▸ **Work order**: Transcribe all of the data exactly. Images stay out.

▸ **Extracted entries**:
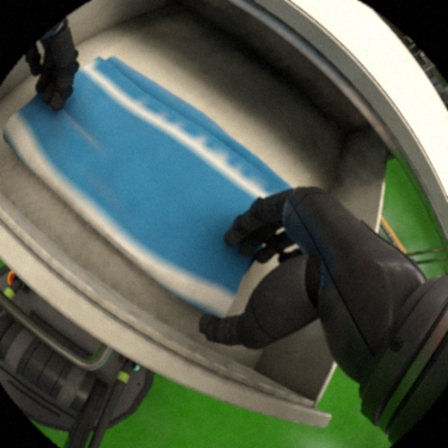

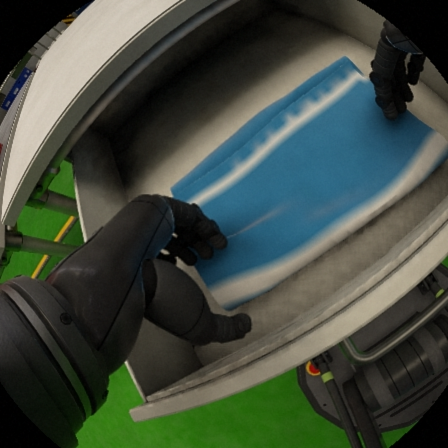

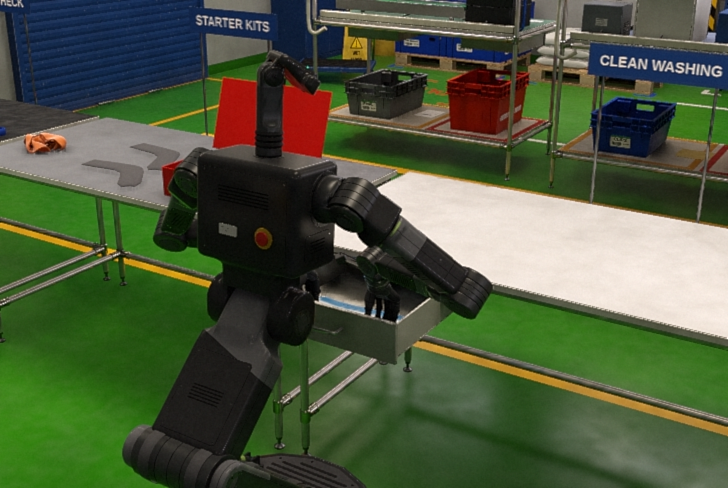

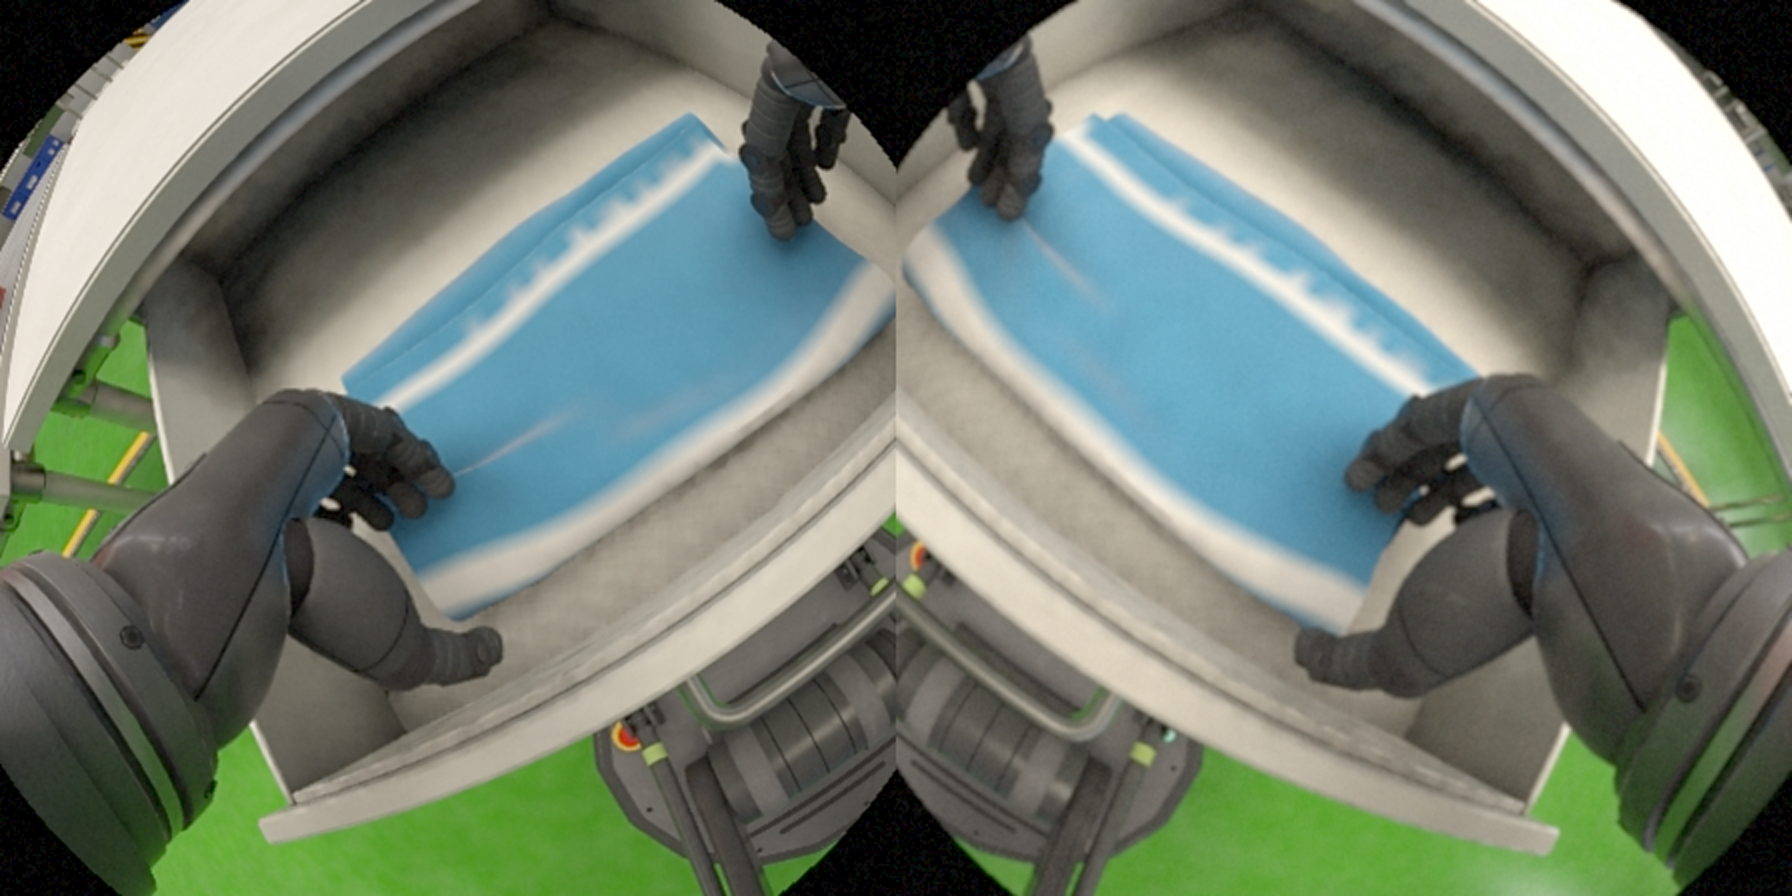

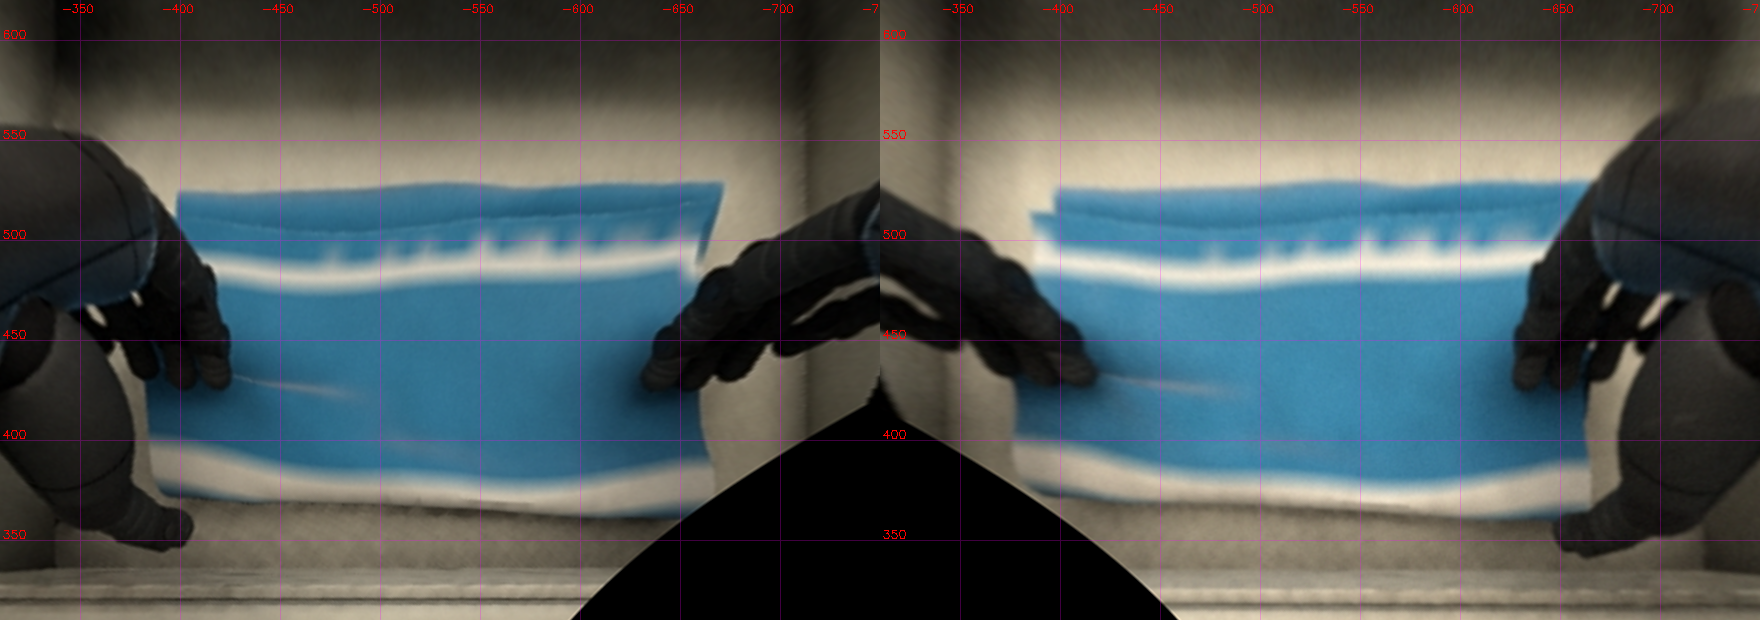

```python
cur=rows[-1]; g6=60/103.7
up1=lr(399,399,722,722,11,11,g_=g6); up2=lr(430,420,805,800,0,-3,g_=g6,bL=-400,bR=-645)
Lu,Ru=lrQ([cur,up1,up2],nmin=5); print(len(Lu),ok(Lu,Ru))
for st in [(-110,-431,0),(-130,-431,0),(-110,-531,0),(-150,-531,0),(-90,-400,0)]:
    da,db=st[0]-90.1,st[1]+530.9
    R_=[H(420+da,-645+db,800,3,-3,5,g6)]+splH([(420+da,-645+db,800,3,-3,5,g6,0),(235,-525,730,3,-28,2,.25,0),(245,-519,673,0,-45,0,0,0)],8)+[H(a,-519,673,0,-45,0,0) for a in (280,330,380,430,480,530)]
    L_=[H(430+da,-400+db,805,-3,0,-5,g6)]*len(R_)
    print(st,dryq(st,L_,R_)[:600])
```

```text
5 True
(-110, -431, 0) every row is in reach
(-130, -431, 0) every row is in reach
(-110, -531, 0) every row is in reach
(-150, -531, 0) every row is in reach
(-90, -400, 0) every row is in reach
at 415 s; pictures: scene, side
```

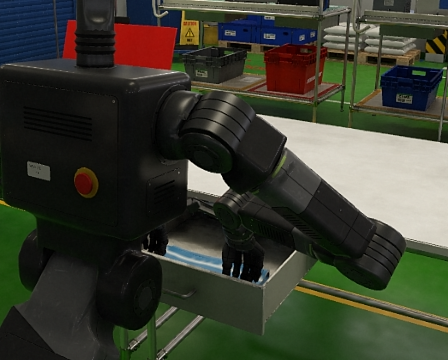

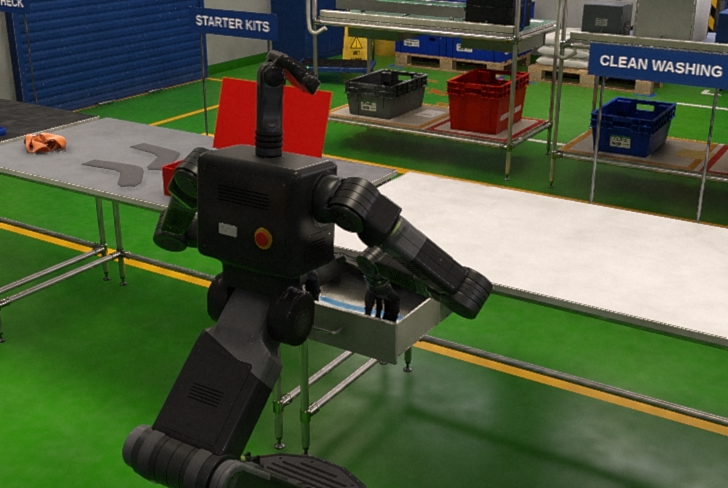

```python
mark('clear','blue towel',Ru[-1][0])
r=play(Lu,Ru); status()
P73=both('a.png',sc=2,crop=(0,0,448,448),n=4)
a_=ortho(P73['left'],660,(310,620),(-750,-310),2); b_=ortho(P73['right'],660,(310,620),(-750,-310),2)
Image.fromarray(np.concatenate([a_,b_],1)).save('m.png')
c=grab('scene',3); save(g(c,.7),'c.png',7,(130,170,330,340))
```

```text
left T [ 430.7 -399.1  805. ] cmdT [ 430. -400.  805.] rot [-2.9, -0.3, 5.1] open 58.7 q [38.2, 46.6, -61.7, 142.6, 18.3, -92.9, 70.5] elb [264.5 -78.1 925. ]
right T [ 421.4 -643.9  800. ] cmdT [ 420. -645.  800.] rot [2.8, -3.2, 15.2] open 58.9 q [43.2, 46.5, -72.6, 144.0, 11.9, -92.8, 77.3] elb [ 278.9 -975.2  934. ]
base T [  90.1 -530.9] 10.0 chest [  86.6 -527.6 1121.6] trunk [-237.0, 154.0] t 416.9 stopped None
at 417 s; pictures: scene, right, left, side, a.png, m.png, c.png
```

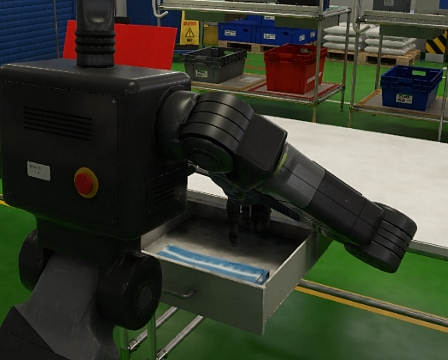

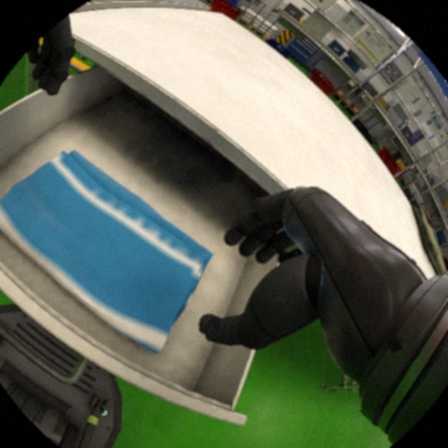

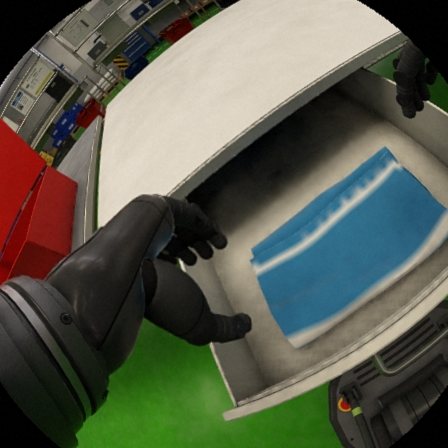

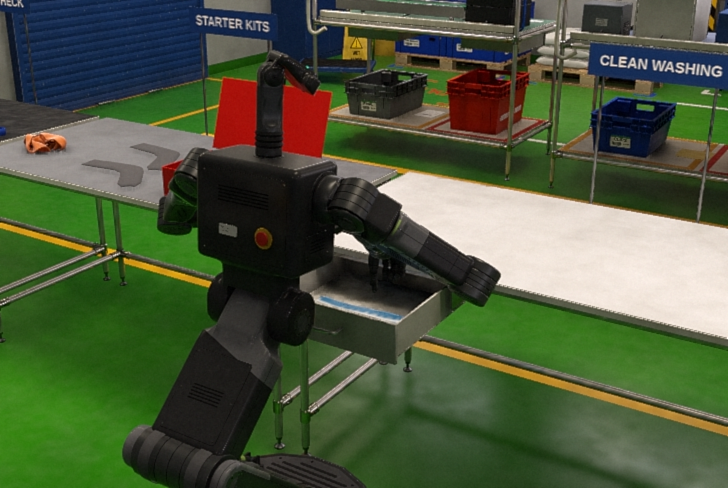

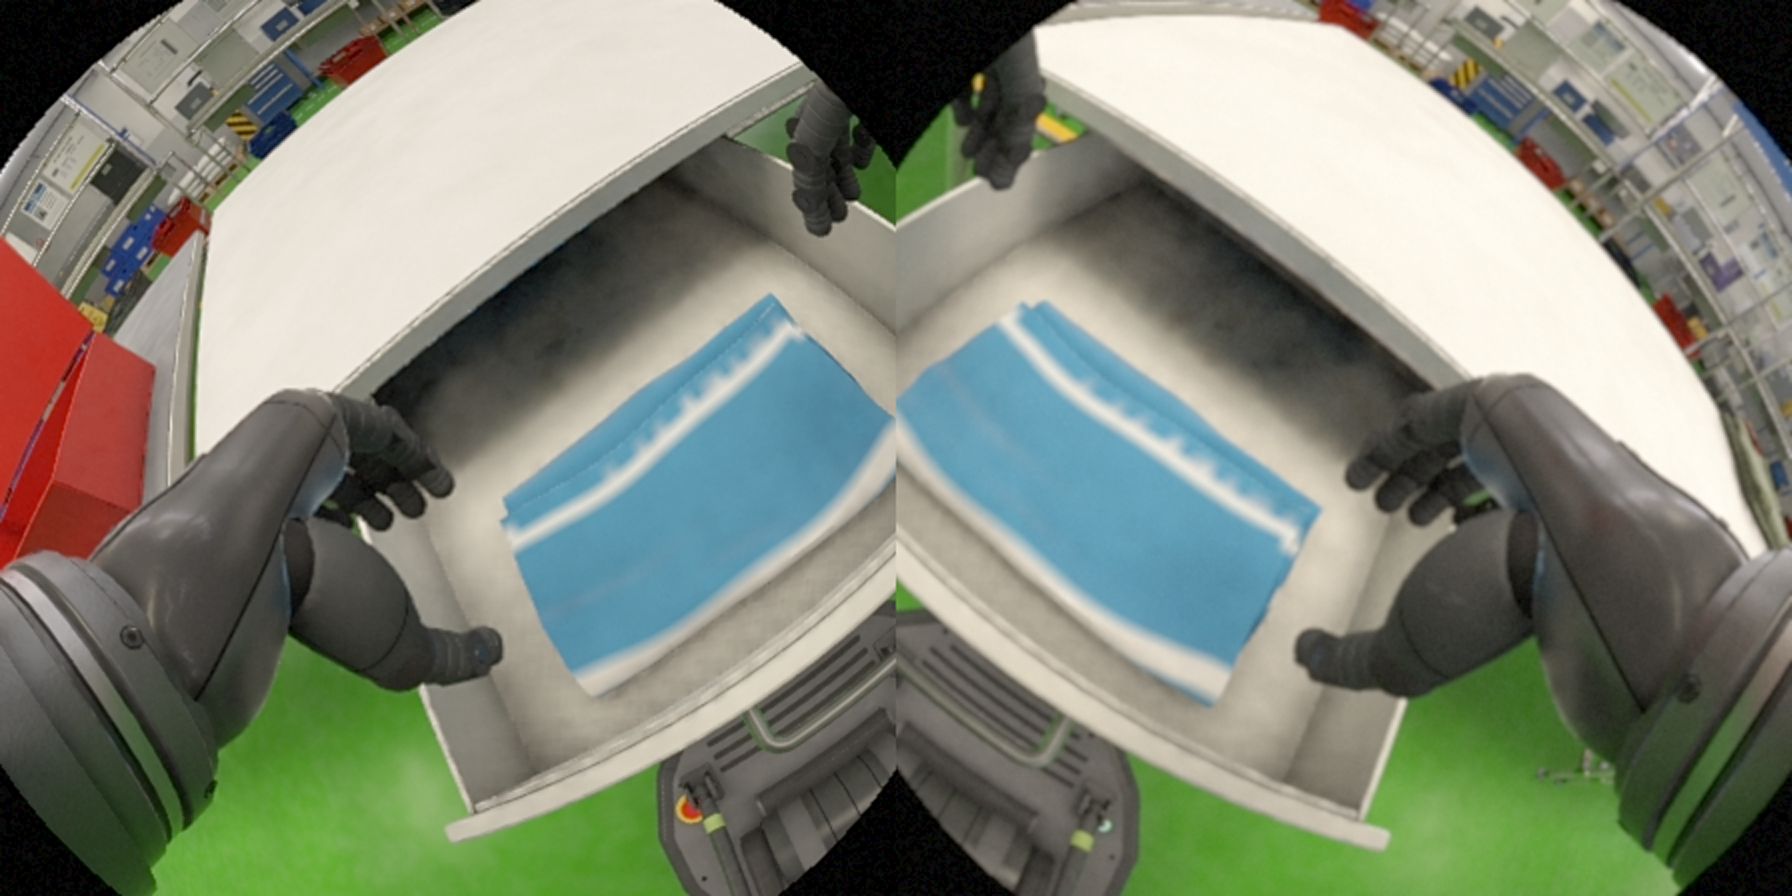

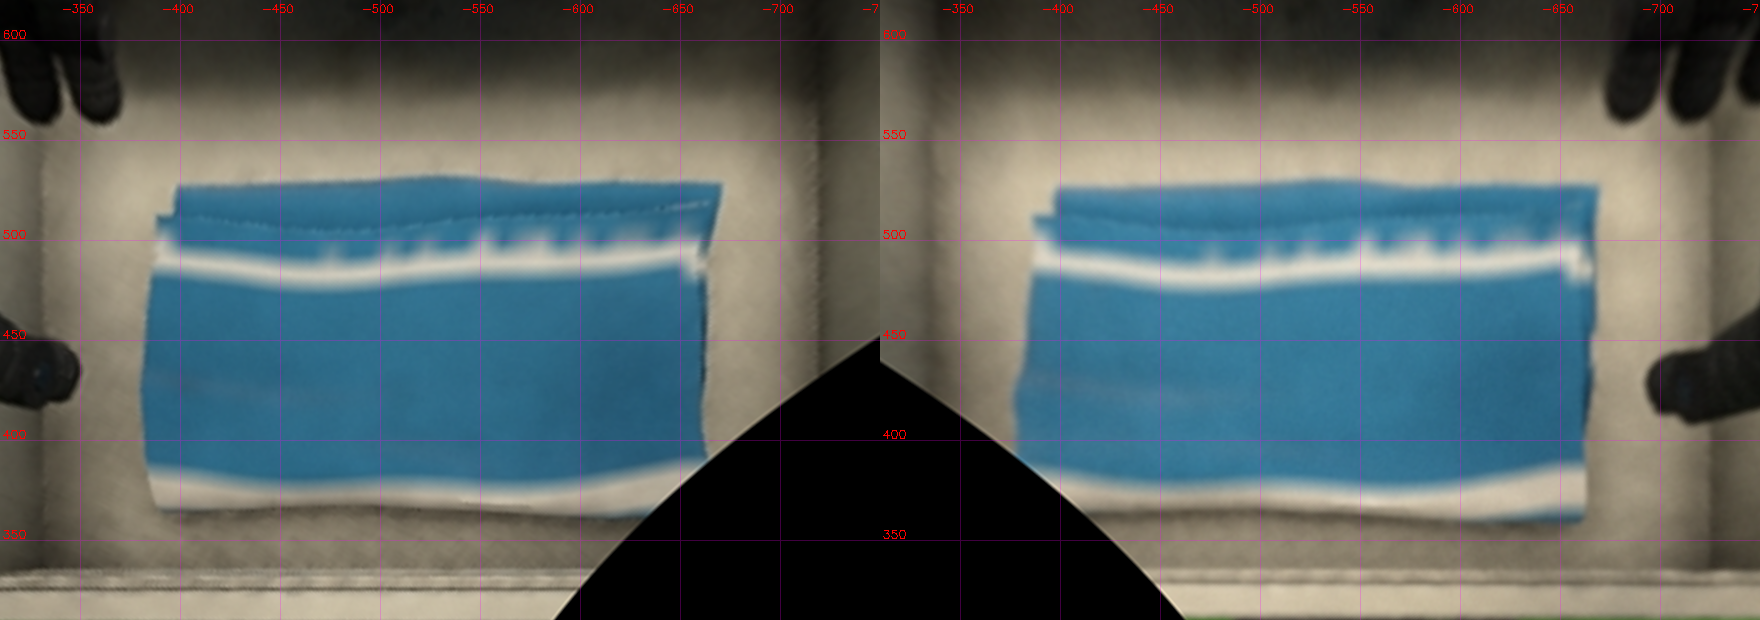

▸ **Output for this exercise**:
```python
cur=rows[-1]; g6=60/103.7
up1=lr(399,399,722,722,11,11,g_=g6); up2=lr(430,420,805,800,0,-3,g_=g6,bL=-400,bR=-645)
Lu,Ru=lrQ([cur,up1,up2],nmin=5); print(len(Lu),ok(Lu,Ru))
for st in [(-110,-431,0),(-130,-431,0),(-110,-531,0),(-150,-531,0),(-90,-400,0)]:
    da,db=st[0]-90.1,st[1]+530.9
    R_=[H(420+da,-645+db,800,3,-3,5,g6)]+splH([(420+da,-645+db,800,3,-3,5,g6,0),(235,-525,730,3,-28,2,.25,0),(245,-519,673,0,-45,0,0,0)],8)+[H(a,-519,673,0,-45,0,0) for a in (280,330,380,430,480,530)]
    L_=[H(430+da,-400+db,805,-3,0,-5,g6)]*len(R_)
    print(st,dryq(st,L_,R_)[:600])
```

```text
5 True
(-110, -431, 0) every row is in reach
(-130, -431, 0) every row is in reach
(-110, -531, 0) every row is in reach
(-150, -531, 0) every row is in reach
(-90, -400, 0) every row is in reach
at 415 s; pictures: scene, side
```



```python
mark('clear','blue towel',Ru[-1][0])
r=play(Lu,Ru); status()
P73=both('a.png',sc=2,crop=(0,0,448,448),n=4)
a_=ortho(P73['left'],660,(310,620),(-750,-310),2); b_=ortho(P73['right'],660,(310,620),(-750,-310),2)
Image.fromarray(np.concatenate([a_,b_],1)).save('m.png')
c=grab('scene',3); save(g(c,.7),'c.png',7,(130,170,330,340))
```

```text
left T [ 430.7 -399.1  805. ] cmdT [ 430. -400.  805.] rot [-2.9, -0.3, 5.1] open 58.7 q [38.2, 46.6, -61.7, 142.6, 18.3, -92.9, 70.5] elb [264.5 -78.1 925. ]
right T [ 421.4 -643.9  800. ] cmdT [ 420. -645.  800.] rot [2.8, -3.2, 15.2] open 58.9 q [43.2, 46.5, -72.6, 144.0, 11.9, -92.8, 77.3] elb [ 278.9 -975.2  934. ]
base T [  90.1 -530.9] 10.0 chest [  86.6 -527.6 1121.6] trunk [-237.0, 154.0] t 416.9 stopped None
at 417 s; pictures: scene, right, left, side, a.png, m.png, c.png
```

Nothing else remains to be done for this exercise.